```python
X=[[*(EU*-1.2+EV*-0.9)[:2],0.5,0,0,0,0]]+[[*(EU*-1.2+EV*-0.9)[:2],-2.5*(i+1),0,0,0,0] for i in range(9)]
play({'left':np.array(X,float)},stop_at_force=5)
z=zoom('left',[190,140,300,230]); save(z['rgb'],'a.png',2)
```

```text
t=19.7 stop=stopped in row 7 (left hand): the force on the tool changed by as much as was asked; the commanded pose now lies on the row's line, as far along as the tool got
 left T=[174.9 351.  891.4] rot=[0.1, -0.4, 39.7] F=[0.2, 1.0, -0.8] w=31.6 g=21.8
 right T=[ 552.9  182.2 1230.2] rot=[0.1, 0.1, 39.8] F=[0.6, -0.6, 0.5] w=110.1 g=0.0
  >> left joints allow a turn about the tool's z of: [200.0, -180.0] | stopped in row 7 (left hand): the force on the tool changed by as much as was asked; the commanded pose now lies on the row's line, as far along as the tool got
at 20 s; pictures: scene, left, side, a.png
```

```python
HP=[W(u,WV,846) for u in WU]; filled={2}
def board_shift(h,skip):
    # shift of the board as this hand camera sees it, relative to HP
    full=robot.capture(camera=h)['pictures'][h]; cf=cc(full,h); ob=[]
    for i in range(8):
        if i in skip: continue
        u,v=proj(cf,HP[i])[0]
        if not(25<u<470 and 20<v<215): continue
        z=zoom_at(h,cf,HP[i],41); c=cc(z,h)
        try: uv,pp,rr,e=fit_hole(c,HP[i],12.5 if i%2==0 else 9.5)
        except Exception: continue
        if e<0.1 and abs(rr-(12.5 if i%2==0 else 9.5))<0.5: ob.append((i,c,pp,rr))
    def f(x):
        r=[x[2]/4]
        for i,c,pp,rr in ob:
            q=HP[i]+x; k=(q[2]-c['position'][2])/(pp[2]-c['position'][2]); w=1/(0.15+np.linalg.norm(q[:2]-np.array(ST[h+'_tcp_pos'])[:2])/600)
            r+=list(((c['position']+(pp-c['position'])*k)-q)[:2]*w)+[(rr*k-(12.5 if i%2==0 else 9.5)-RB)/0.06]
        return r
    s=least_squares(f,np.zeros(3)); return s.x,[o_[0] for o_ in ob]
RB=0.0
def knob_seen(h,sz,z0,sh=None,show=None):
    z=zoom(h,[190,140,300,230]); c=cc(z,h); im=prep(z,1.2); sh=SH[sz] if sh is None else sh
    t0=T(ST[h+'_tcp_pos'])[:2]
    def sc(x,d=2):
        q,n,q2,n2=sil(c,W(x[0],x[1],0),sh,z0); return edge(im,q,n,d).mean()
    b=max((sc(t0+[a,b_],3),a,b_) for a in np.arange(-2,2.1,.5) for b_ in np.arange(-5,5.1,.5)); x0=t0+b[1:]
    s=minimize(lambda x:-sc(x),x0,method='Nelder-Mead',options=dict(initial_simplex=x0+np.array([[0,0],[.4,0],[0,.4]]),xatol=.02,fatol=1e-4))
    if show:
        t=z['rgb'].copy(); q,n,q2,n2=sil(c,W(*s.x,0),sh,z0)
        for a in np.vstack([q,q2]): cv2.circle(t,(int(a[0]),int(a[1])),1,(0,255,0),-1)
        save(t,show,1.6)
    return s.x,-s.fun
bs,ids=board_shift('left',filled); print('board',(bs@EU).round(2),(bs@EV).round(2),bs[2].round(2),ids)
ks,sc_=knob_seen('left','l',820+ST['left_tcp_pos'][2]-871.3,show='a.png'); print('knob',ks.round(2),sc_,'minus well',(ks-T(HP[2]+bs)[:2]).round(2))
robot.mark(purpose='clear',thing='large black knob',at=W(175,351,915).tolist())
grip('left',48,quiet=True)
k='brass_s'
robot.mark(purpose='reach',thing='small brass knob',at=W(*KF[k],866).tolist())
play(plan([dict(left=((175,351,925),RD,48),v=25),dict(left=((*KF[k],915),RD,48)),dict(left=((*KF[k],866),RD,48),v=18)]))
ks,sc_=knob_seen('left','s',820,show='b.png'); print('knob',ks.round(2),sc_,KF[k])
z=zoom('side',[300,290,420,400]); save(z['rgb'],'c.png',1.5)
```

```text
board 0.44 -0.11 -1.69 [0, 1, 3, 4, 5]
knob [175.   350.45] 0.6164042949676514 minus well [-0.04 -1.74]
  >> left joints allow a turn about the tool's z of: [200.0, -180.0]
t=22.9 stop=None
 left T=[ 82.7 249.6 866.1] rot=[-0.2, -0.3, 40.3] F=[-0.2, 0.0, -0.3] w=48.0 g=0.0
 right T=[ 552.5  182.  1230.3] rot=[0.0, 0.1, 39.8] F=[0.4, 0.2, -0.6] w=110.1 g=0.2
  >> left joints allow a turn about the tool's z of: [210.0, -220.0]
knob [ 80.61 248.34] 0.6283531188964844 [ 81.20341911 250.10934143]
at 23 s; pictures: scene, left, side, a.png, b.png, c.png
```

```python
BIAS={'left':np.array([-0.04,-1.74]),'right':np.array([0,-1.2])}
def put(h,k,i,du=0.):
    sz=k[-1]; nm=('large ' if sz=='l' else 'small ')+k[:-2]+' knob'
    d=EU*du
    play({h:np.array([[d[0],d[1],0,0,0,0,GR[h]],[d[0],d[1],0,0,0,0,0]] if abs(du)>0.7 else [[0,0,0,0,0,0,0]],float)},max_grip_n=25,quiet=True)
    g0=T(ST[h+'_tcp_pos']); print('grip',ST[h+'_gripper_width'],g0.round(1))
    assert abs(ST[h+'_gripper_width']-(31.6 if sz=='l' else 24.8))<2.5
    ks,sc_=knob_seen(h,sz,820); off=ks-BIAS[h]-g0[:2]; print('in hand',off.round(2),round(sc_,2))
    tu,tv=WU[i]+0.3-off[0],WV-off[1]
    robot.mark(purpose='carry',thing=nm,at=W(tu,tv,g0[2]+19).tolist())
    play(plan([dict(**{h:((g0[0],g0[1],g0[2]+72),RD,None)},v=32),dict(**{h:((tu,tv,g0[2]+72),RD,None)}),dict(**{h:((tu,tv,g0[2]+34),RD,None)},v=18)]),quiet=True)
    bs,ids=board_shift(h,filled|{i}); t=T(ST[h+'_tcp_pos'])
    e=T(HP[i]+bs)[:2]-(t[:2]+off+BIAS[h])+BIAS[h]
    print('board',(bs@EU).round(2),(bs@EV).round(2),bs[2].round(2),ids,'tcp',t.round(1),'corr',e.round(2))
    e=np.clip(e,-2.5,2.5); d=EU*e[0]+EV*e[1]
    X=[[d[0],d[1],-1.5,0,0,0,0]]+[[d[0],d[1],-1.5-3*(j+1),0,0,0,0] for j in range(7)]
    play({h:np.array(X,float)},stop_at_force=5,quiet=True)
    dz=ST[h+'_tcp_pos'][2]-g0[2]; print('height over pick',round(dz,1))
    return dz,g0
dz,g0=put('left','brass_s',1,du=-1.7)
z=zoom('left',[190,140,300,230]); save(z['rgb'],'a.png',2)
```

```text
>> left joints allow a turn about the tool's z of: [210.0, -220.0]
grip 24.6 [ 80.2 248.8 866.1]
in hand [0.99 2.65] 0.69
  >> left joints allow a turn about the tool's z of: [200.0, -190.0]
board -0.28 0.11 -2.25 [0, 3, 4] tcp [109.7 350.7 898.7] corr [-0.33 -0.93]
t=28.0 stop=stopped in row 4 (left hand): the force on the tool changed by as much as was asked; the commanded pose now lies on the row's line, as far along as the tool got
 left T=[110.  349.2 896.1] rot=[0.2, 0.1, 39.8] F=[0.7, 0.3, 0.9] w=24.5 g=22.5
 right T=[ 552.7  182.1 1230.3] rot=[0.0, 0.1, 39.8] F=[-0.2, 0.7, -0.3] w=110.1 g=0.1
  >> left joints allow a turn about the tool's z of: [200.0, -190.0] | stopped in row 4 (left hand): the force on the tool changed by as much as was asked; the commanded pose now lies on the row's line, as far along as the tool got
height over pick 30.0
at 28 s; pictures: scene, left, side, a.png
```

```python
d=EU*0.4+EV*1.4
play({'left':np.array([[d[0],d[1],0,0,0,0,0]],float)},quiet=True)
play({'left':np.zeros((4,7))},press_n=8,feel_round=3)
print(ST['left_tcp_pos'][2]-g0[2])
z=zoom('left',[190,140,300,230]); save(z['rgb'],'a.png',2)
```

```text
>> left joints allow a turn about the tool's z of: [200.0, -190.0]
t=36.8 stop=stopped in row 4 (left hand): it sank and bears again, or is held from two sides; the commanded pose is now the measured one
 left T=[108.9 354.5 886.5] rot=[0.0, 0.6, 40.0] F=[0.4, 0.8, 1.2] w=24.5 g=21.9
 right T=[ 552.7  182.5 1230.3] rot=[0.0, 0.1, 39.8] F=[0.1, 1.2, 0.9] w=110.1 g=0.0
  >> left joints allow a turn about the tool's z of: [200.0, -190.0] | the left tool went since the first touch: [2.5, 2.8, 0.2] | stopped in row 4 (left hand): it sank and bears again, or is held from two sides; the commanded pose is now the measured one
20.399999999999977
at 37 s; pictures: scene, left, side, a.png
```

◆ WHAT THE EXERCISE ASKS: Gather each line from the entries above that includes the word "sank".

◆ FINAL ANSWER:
t=36.8 stop=stopped in row 4 (left hand): it sank and bears again, or is held from two sides; the commanded pose is now the measured one
  >> left joints allow a turn about the tool's z of: [200.0, -190.0] | the left tool went since the first touch: [2.5, 2.8, 0.2] | stopped in row 4 (left hand): it sank and bears again, or is held from two sides; the commanded pose is now the measured one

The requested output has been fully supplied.